「蒼穹のファフナー」を見直した感想 Part1(BS11)

 2020年7月3日からBS11で再放送されている一期1話~7話を見た時の感想をまとめました。『EXODUS』までのネタバレが含まれています。

 

・ファフナーに乗る理由

 甲洋の親は甲洋が戦うことを望み、甲洋もそんな親の望みを知っていた。

正浩「本当か」
諒子「やったわ、あなた。
   ほら」
正浩「おお、ちょっと見せてくれ。
   おお、本物だ」
一期3話

甲洋「そりゃあ、義務だし、親が喜ぶし」
ドラマCD『STAND BY ME』

 総士は自分のために生きることを許されず、島のコアを守るために生きることを強要された。
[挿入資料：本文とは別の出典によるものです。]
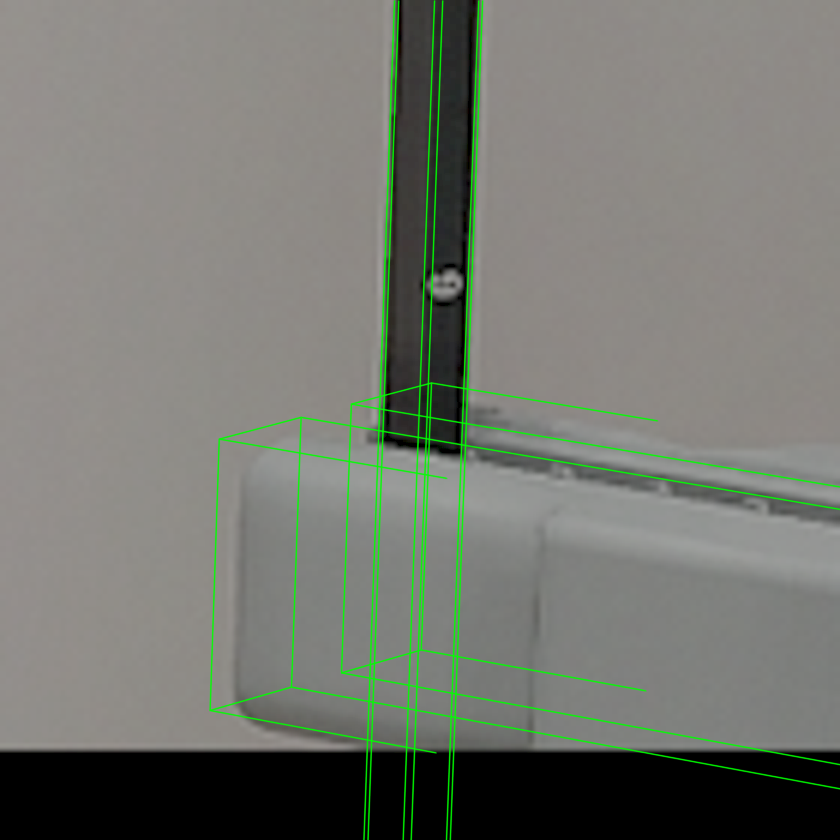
総士「ぼくはこの島のコアを守るために生きてるんだって、父さんに言われた。
   自分や他の誰かのために生きてちゃいけないんだって」
一期15話

 子どもを戦いから遠ざけるのではなく、積極的に戦わせようとしていたという点において、総士と甲洋の親は同じ考えを持っていたということになる。

 

 甲洋は戦闘時、同級生の中で唯一、トイレの中で震えていた子どもだった。

甲洋「みんな、みんななにやってるんだよ。
   戦争なんだぞ」
一期4話

 しかし、甲洋は翔子が亡くなった後、一変。戦闘経験を積むため、実戦形式の訓練を望んだ。

甲洋「訓練なんてもういいです。
   お願いがあります」
一期7話

総士「春日井の提案に僕は賛成です」

総士「シミュレーションには限界があります」

総士「実戦で力が発揮できなければ意味がありません」
   戦いで生き残るための訓練が必要なんです」
一期7話

 システムに乗っていた総士は最終決戦に参加する場合、ファフナーに乗って戦うことを望んだ。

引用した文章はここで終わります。